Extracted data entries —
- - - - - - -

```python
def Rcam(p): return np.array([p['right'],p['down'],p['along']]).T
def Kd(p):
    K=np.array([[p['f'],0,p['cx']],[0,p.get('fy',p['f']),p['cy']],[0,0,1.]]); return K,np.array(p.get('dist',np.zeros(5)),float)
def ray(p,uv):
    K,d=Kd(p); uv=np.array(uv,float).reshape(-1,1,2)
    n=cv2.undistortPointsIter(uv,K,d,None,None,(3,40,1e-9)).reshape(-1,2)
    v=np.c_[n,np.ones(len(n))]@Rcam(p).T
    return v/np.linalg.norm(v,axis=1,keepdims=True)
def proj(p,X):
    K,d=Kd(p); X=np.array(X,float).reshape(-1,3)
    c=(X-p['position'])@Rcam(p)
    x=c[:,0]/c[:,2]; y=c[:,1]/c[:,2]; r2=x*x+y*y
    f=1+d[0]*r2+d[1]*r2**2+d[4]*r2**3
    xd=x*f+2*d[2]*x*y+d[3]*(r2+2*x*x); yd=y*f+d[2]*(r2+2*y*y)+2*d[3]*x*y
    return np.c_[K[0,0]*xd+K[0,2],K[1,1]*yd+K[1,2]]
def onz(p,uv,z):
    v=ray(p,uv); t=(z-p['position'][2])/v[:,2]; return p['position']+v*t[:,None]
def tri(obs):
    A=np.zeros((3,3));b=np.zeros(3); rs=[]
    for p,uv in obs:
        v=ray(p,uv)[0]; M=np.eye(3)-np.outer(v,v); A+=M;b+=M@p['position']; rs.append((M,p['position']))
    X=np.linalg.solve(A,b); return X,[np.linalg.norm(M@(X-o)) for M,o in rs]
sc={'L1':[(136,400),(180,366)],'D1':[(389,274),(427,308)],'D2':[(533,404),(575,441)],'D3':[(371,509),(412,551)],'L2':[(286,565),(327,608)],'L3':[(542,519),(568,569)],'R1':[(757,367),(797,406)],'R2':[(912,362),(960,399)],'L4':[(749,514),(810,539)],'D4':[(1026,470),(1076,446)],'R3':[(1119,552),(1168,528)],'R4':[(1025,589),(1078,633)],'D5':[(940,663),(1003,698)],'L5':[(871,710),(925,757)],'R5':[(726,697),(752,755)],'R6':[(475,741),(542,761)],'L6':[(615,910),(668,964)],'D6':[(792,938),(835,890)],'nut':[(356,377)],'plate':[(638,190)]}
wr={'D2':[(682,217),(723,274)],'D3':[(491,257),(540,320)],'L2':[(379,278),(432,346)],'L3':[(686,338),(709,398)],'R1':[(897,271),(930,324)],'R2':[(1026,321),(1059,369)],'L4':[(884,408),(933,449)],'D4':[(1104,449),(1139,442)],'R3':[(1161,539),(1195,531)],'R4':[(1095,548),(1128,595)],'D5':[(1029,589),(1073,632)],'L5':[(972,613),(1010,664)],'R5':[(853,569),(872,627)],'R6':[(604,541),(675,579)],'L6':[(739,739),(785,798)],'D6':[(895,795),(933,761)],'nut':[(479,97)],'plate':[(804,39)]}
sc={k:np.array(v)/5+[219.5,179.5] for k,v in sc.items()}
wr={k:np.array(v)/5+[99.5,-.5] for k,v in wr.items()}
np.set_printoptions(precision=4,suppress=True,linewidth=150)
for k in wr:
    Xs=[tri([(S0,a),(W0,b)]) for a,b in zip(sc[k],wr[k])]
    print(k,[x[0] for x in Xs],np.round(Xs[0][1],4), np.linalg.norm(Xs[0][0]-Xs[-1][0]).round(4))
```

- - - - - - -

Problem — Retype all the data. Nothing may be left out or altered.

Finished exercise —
```python
def Rcam(p): return np.array([p['right'],p['down'],p['along']]).T
def Kd(p):
    K=np.array([[p['f'],0,p['cx']],[0,p.get('fy',p['f']),p['cy']],[0,0,1.]]); return K,np.array(p.get('dist',np.zeros(5)),float)
def ray(p,uv):
    K,d=Kd(p); uv=np.array(uv,float).reshape(-1,1,2)
    n=cv2.undistortPointsIter(uv,K,d,None,None,(3,40,1e-9)).reshape(-1,2)
    v=np.c_[n,np.ones(len(n))]@Rcam(p).T
    return v/np.linalg.norm(v,axis=1,keepdims=True)
def proj(p,X):
    K,d=Kd(p); X=np.array(X,float).reshape(-1,3)
    c=(X-p['position'])@Rcam(p)
    x=c[:,0]/c[:,2]; y=c[:,1]/c[:,2]; r2=x*x+y*y
    f=1+d[0]*r2+d[1]*r2**2+d[4]*r2**3
    xd=x*f+2*d[2]*x*y+d[3]*(r2+2*x*x); yd=y*f+d[2]*(r2+2*y*y)+2*d[3]*x*y
    return np.c_[K[0,0]*xd+K[0,2],K[1,1]*yd+K[1,2]]
def onz(p,uv,z):
    v=ray(p,uv); t=(z-p['position'][2])/v[:,2]; return p['position']+v*t[:,None]
def tri(obs):
    A=np.zeros((3,3));b=np.zeros(3); rs=[]
    for p,uv in obs:
        v=ray(p,uv)[0]; M=np.eye(3)-np.outer(v,v); A+=M;b+=M@p['position']; rs.append((M,p['position']))
    X=np.linalg.solve(A,b); return X,[np.linalg.norm(M@(X-o)) for M,o in rs]
sc={'L1':[(136,400),(180,366)],'D1':[(389,274),(427,308)],'D2':[(533,404),(575,441)],'D3':[(371,509),(412,551)],'L2':[(286,565),(327,608)],'L3':[(542,519),(568,569)],'R1':[(757,367),(797,406)],'R2':[(912,362),(960,399)],'L4':[(749,514),(810,539)],'D4':[(1026,470),(1076,446)],'R3':[(1119,552),(1168,528)],'R4':[(1025,589),(1078,633)],'D5':[(940,663),(1003,698)],'L5':[(871,710),(925,757)],'R5':[(726,697),(752,755)],'R6':[(475,741),(542,761)],'L6':[(615,910),(668,964)],'D6':[(792,938),(835,890)],'nut':[(356,377)],'plate':[(638,190)]}
wr={'D2':[(682,217),(723,274)],'D3':[(491,257),(540,320)],'L2':[(379,278),(432,346)],'L3':[(686,338),(709,398)],'R1':[(897,271),(930,324)],'R2':[(1026,321),(1059,369)],'L4':[(884,408),(933,449)],'D4':[(1104,449),(1139,442)],'R3':[(1161,539),(1195,531)],'R4':[(1095,548),(1128,595)],'D5':[(1029,589),(1073,632)],'L5':[(972,613),(1010,664)],'R5':[(853,569),(872,627)],'R6':[(604,541),(675,579)],'L6':[(739,739),(785,798)],'D6':[(895,795),(933,761)],'nut':[(479,97)],'plate':[(804,39)]}
sc={k:np.array(v)/5+[219.5,179.5] for k,v in sc.items()}
wr={k:np.array(v)/5+[99.5,-.5] for k,v in wr.items()}
np.set_printoptions(precision=4,suppress=True,linewidth=150)
for k in wr:
    Xs=[tri([(S0,a),(W0,b)]) for a,b in zip(sc[k],wr[k])]
    print(k,[x[0] for x in Xs],np.round(Xs[0][1],4), np.linalg.norm(Xs[0][0]-Xs[-1][0]).round(4))
```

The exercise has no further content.